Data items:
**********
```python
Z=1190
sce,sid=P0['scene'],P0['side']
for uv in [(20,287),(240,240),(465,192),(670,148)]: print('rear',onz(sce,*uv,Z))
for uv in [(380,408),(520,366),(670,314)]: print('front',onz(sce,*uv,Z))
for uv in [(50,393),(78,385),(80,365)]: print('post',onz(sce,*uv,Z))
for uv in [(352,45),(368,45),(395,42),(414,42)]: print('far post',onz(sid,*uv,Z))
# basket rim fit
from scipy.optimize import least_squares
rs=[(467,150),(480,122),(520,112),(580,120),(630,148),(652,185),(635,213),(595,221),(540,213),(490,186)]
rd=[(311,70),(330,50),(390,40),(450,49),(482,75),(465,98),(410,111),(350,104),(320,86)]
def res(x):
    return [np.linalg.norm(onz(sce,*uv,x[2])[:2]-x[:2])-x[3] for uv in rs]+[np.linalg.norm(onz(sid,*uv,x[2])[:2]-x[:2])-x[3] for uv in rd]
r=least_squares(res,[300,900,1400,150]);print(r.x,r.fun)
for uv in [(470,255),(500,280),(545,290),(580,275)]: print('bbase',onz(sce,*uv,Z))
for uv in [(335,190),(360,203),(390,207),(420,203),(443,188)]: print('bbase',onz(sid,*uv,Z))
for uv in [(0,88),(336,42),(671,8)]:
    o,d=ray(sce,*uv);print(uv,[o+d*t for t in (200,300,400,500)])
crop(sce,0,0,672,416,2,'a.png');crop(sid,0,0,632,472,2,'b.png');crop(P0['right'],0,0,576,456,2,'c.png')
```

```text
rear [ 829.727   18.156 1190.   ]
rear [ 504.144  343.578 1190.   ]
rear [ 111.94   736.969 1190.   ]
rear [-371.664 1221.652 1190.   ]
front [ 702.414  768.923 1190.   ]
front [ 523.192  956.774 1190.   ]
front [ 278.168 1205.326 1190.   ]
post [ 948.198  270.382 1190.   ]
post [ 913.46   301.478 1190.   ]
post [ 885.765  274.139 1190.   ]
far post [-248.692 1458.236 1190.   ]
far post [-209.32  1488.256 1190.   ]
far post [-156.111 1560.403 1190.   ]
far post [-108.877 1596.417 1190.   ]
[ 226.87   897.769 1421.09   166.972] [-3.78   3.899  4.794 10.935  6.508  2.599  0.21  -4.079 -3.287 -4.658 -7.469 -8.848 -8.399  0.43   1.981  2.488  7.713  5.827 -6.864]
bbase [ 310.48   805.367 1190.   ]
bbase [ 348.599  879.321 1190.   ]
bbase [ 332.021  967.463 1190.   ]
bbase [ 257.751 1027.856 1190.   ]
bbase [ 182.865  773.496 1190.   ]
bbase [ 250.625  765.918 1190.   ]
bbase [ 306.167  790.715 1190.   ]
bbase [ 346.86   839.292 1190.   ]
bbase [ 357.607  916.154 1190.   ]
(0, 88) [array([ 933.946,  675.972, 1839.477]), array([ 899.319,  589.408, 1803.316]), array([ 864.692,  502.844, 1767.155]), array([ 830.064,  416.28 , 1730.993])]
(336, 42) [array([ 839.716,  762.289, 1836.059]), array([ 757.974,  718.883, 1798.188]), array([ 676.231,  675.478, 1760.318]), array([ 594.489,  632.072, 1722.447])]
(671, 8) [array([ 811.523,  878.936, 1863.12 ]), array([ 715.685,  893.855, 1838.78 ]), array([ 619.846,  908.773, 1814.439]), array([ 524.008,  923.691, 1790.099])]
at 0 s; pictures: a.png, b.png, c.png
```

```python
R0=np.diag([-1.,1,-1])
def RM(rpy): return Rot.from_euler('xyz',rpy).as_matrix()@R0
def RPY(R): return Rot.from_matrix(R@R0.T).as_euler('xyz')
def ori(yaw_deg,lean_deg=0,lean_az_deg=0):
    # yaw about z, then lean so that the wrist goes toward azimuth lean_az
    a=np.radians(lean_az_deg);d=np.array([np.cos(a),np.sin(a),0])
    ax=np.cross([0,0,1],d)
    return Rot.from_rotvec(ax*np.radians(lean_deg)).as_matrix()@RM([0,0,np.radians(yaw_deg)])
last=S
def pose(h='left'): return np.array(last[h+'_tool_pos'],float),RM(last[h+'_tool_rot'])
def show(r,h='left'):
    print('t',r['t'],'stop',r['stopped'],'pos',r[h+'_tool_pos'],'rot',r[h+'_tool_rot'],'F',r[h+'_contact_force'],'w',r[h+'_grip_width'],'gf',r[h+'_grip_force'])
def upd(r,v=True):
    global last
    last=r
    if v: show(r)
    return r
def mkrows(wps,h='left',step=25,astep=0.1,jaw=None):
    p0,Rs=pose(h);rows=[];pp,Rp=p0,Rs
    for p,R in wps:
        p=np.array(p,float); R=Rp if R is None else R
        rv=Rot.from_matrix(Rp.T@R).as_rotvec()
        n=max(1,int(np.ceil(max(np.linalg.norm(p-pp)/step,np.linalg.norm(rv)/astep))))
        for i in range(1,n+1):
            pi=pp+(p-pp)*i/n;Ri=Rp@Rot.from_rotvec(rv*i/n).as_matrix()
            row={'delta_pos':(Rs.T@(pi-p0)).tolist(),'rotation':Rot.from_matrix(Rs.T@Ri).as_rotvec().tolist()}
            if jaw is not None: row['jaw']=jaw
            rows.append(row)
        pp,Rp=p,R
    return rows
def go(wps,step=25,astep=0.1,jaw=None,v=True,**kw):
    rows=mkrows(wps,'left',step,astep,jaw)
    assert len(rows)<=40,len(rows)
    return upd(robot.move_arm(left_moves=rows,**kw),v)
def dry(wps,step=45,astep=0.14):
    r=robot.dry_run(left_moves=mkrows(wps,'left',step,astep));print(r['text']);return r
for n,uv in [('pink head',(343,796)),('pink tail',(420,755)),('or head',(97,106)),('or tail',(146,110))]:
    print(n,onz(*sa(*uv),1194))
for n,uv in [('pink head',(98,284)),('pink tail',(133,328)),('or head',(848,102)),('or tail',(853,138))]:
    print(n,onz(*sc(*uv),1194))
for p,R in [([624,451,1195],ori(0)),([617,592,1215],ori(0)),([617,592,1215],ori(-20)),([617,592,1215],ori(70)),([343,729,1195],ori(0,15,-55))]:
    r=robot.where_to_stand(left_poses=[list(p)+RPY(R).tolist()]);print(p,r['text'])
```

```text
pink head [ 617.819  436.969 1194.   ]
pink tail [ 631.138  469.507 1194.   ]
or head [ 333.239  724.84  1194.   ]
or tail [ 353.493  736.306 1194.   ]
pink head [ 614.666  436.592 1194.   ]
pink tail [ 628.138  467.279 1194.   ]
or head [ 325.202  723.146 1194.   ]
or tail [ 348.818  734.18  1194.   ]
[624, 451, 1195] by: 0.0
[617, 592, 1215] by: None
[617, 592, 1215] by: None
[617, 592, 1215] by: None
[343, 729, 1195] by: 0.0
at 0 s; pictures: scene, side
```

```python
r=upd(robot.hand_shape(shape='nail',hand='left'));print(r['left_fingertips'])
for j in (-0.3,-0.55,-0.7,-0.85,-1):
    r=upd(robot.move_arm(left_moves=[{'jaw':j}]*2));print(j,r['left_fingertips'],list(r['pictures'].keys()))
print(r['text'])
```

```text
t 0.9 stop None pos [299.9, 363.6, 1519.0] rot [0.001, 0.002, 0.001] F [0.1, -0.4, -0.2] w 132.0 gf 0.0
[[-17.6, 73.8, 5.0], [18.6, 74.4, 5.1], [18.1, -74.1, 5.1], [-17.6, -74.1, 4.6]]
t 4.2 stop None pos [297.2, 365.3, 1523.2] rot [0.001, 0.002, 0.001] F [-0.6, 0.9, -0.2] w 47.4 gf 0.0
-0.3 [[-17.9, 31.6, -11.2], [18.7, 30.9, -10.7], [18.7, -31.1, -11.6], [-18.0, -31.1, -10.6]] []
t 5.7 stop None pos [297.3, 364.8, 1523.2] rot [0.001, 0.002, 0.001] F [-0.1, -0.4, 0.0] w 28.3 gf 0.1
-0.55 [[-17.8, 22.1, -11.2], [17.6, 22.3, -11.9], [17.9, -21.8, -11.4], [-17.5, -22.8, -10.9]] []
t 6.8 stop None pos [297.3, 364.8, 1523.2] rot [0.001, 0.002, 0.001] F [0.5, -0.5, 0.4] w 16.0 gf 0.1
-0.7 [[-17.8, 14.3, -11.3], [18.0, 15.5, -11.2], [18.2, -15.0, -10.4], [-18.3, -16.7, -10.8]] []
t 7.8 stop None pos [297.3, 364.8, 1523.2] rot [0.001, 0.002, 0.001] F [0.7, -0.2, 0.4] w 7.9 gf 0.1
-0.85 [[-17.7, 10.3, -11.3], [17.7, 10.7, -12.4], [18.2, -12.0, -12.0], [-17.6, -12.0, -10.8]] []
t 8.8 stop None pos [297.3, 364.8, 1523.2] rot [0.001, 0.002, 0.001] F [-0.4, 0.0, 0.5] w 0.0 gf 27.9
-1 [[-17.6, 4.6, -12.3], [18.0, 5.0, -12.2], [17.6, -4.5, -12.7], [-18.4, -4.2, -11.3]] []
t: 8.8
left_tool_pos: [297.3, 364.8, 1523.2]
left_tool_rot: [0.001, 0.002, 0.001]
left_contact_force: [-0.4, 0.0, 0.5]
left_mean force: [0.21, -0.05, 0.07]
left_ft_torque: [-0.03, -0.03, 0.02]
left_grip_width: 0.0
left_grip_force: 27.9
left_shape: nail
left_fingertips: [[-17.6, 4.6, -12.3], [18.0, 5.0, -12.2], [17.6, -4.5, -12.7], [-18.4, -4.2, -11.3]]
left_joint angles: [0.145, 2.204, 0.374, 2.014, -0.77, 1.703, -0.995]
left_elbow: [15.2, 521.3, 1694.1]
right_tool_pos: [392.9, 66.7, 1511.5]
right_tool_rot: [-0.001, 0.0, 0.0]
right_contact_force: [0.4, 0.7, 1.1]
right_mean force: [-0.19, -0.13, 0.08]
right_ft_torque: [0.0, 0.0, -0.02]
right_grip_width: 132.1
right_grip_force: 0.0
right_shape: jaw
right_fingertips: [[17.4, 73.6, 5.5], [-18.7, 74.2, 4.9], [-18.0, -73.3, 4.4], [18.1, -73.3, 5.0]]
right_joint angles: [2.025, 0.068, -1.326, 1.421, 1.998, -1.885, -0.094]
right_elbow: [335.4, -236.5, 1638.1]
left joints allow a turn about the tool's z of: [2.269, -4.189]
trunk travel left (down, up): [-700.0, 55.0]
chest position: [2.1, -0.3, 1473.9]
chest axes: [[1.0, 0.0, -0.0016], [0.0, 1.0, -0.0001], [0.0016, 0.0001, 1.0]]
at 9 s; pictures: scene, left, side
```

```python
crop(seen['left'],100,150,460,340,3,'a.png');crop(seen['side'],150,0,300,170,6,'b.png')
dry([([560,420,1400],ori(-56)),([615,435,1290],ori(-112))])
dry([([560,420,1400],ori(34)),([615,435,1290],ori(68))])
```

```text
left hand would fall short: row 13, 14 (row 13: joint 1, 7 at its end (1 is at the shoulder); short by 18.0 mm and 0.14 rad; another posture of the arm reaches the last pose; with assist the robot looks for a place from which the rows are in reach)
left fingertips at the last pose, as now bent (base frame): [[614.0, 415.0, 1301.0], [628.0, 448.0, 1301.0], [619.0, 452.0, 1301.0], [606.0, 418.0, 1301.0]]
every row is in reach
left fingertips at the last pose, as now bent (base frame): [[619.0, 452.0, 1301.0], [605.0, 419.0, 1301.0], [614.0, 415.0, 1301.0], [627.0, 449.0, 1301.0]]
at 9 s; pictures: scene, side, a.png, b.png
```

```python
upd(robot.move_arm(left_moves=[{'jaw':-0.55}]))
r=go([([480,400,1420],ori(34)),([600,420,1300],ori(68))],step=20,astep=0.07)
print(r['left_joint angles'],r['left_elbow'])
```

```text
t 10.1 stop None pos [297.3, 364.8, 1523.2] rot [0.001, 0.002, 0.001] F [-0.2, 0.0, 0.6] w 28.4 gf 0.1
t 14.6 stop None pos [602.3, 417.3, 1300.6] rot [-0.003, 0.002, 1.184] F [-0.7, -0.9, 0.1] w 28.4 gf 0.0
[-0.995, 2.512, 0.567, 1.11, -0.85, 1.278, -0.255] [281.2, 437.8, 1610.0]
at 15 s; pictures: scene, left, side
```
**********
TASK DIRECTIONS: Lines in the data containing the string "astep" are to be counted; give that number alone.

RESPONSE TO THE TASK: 7